What is always in your fridge or pantry?
Coconut milk. A dairy’s worth of parmesan and pecorino. Pasta and lentils of any colour. Monsooned Malabar coffee beans.
Why are you drawn to write about food?
Food is a language. It’s expressive. It describes the feelings of the cook, the state of mind they were in during prep. It’s laced with messages about the care the cook feels for the people they prepare for, and, for themselves. It’s an act of vulnerability and creativity. It’s the magic of alchemy. When I’m having a bad day I take the making of a broth very seriously and show myself a little love. For my Sardinian family, who are of few words, this is how they express their deepest feelings.
We couldn’t agree more (and couldn’t be more charmed by your Sardinian family)! Can you describe how you feel about the intersection between food and writing? Perhaps share some cooking tips or a recipe?

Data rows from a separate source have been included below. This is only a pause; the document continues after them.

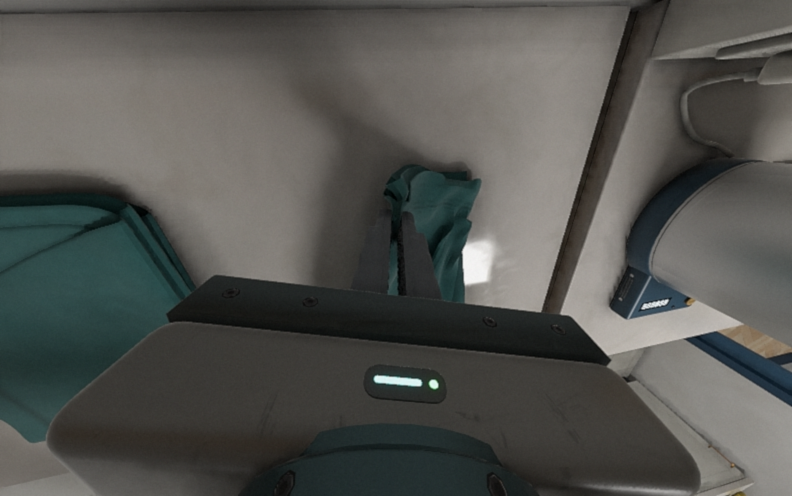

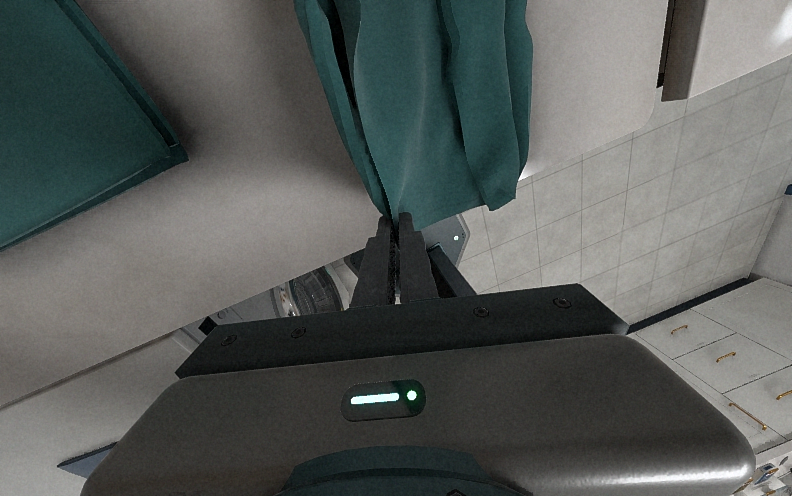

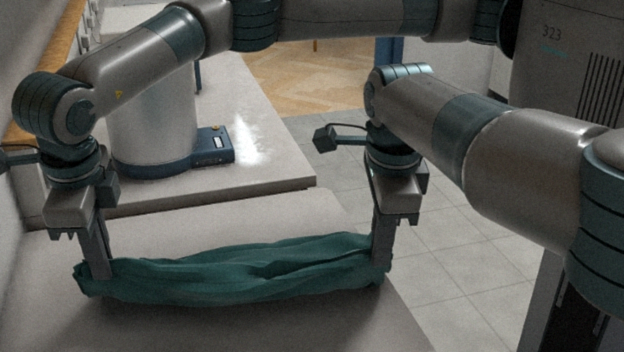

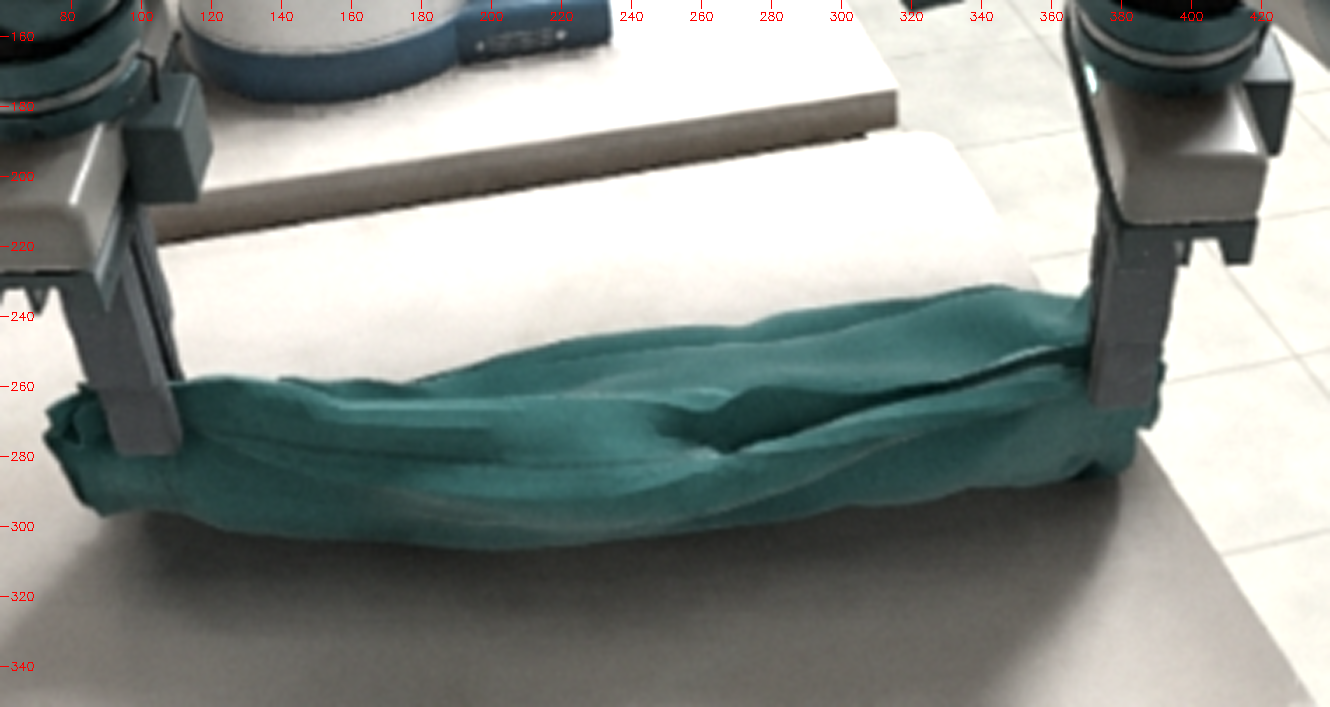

My favourite part of the writing process for Under a Sardinia Sky was delving deeply into the descriptions and acts of preparing food. It is important to me that food, much like sex, should not appear in a story for it’s own sake but because it reveals something deeper about the character and their personal journey. Food is an incredibly sensual way to explore character and story. I love trying new things, creating dishes and growing our own produce. Food is a portal to other lands, and, sometimes as close to time travel as you can get without drawing on the complexities of Quantum.
If I prepare gnochetti and fresh sauce to perfection I am in my grandma’s kitchen aged 6. To summon the spirits of Sardinia: Tip a couple of fists full of dried gnochetti (do not confuse with potato gnocchi) per person into plenty of salted simmering water. Whilst they’re cooking heat a smushed clove of garlic gently until it begins to soften in two tablespoons of olive oil. Add a bottle of passata, season well, bring to the boil then reduce to a simmer. Stir in a little sugar or nub of dark chocolate and, when it’s cooked through (20 mins or so), tip in several fresh basil leaves, immediately turning off the heat. Allow to infuse. When the gnochetti are cooked, drain and stir them into the sauce pan, coating every little nub with the sweet tomato. Be generous with some more grated pecorino.
Delicious. Thank you, Sara. We’ll be scouring the internet for the next flight to Sardinia. All the best with your beautiful novel, and may the gnochetti-eating commence.